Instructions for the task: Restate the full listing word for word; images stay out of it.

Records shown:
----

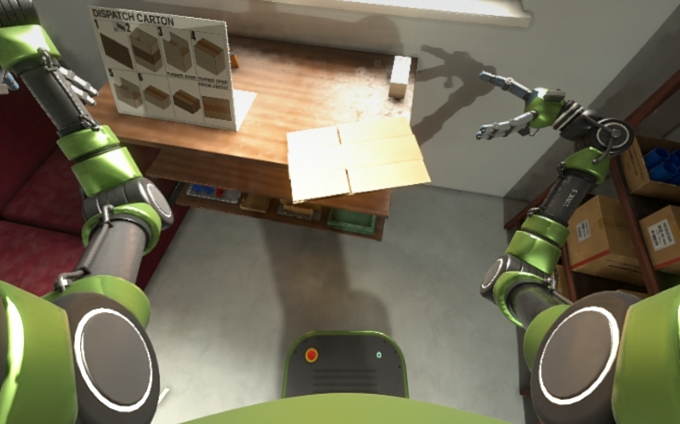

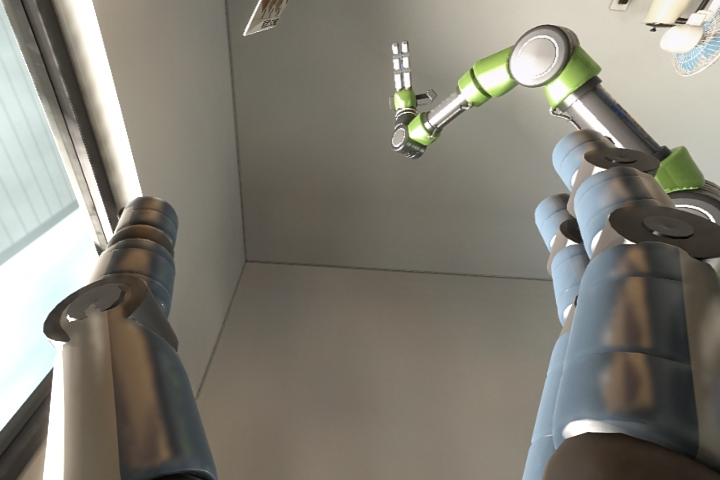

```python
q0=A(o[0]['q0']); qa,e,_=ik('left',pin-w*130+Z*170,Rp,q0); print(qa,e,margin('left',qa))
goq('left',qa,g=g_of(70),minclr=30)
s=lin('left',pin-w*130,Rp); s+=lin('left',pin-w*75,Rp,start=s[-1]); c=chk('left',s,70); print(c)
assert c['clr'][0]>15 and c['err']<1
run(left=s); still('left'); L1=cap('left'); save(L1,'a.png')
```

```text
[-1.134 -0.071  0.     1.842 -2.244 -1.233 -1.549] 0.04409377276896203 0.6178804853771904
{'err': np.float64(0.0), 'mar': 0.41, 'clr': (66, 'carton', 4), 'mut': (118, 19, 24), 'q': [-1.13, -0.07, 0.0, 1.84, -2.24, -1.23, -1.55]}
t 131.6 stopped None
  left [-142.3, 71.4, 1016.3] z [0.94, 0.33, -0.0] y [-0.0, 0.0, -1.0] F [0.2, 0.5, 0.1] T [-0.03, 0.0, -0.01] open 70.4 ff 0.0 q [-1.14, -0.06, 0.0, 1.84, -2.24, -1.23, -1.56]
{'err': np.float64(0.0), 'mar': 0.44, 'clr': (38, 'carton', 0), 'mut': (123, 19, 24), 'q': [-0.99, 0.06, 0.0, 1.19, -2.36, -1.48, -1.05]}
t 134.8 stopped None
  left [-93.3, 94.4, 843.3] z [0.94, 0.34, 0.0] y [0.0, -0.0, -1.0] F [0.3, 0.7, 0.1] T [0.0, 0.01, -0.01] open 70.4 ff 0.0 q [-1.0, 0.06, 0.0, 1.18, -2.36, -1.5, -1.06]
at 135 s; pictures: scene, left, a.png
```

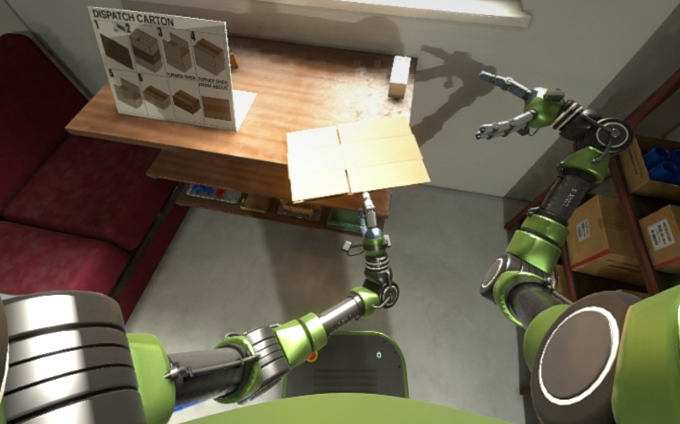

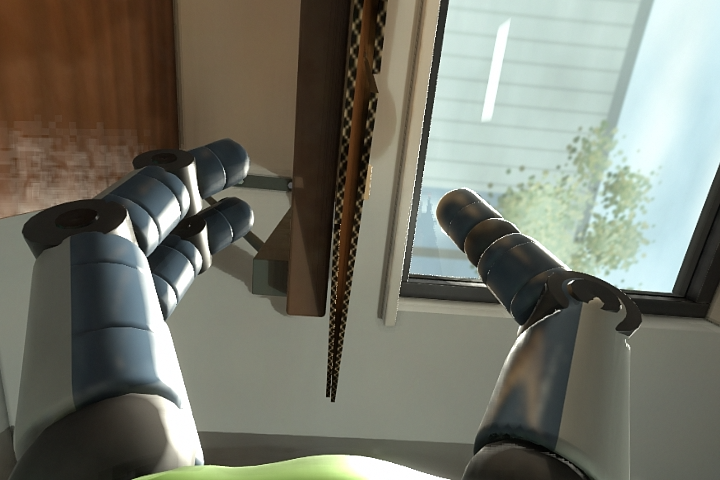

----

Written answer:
```python
q0=A(o[0]['q0']); qa,e,_=ik('left',pin-w*130+Z*170,Rp,q0); print(qa,e,margin('left',qa))
goq('left',qa,g=g_of(70),minclr=30)
s=lin('left',pin-w*130,Rp); s+=lin('left',pin-w*75,Rp,start=s[-1]); c=chk('left',s,70); print(c)
assert c['clr'][0]>15 and c['err']<1
run(left=s); still('left'); L1=cap('left'); save(L1,'a.png')
```

```text
[-1.134 -0.071  0.     1.842 -2.244 -1.233 -1.549] 0.04409377276896203 0.6178804853771904
{'err': np.float64(0.0), 'mar': 0.41, 'clr': (66, 'carton', 4), 'mut': (118, 19, 24), 'q': [-1.13, -0.07, 0.0, 1.84, -2.24, -1.23, -1.55]}
t 131.6 stopped None
  left [-142.3, 71.4, 1016.3] z [0.94, 0.33, -0.0] y [-0.0, 0.0, -1.0] F [0.2, 0.5, 0.1] T [-0.03, 0.0, -0.01] open 70.4 ff 0.0 q [-1.14, -0.06, 0.0, 1.84, -2.24, -1.23, -1.56]
{'err': np.float64(0.0), 'mar': 0.44, 'clr': (38, 'carton', 0), 'mut': (123, 19, 24), 'q': [-0.99, 0.06, 0.0, 1.19, -2.36, -1.48, -1.05]}
t 134.8 stopped None
  left [-93.3, 94.4, 843.3] z [0.94, 0.34, 0.0] y [0.0, -0.0, -1.0] F [0.3, 0.7, 0.1] T [0.0, 0.01, -0.01] open 70.4 ff 0.0 q [-1.0, 0.06, 0.0, 1.18, -2.36, -1.5, -1.06]
at 135 s; pictures: scene, left, a.png
```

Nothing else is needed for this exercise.